Çünkü dışarıdan gazel okumak, sosyal medyadan iptal çağrısı yapmak kolay.
Nasılsa cebinden, kazancından bir şey kaybetmiyorsun...
Eğer konseri iptalden kaynaklanan tazminat gibi meseleler varsa, bununla da sen değil, onlar yüz yüze kalacak...
Popüler bir sanatçı için bir tarafı memnun ederken diğer tarafı küstürmek de cabası...
Boş ver, bas tweet’i gitsin!
O yüzden her iki sanatçının da aldığı bu karar zordur, bedellidir ve sırf bu yüzden bile saygı duyulması gerekir.
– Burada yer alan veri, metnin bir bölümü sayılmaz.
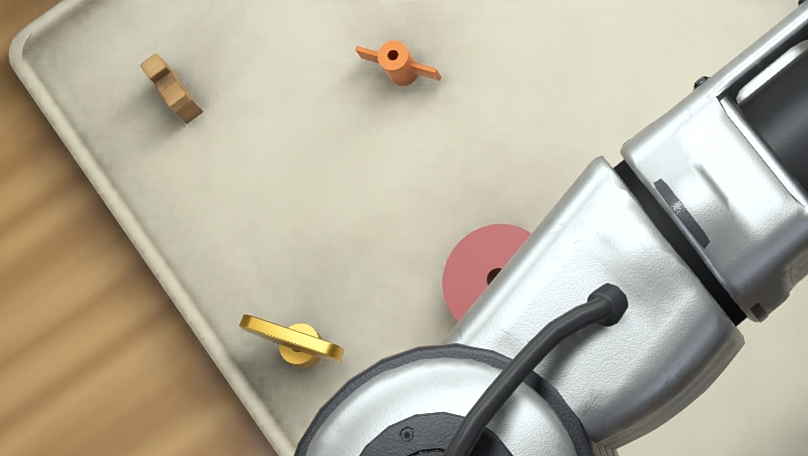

Küçük bir “ama” var sadece:
Melek Mosso olayı ilk patladığında, hem Funda Arar hem de Derya Uluğ uzunca bir süre sessiz kaldılar.
4 gün kadar.
Hatta Milliyet’ten Ali Eyüboğlu, Funda Arar’ın da konsere çıkmayacağını yazınca basın danışmanı aracılığıyla bunu yalanladı ve yılların gazetecisine haberi tekzip ettirdi sanatçı.
Daha kafa net değil yani...
Hatta ve hattası var: Melek Mosso yerine konsere Seda Sayan’ın çıkacağı duyuruldu.
Seda Sayan neredeyse asıl kabahati Melek Mosso’ya yükledi, konseri kabul etmesini de bu şekilde gerekçelendirdi.
Bütün bu süreçte de Funda Arar-Derya Uluğ cephesinde derin bir sessizlik vardı.
Yine çıt yok...
Benim merak ettiğim, aradan geçen o uzun günlerde neler yaşandığı.
Mesela Funda Arar ve Derya Uluğ bu konuyu kendi aralarında tartışmışlar mıdır?
Katılmayacaklarını aynı anda açıkladıklarına göre, belli ki konuşulmuş bu mevzu. Çünkü birinin iptal edip diğerinin etmemesi de her ikisi için yine ayrı ayrı sıkıntı doğururdu.
Velhasıl bu konser meselesinde sosyal medya çağrısının arka planında işleyen başka mekanizmalar, başka başka kâr-zarar hesapları var:
Şöyle yaparsak ne olur, böyle yaparsak ne olur...
Tabii en kötüsü, sanatçıların böyle ikilemlerde bırakılması.
Ama farklı şehirlerde benzer başka olaylar da yaşandığına göre bu bir trend, devamı gelecek.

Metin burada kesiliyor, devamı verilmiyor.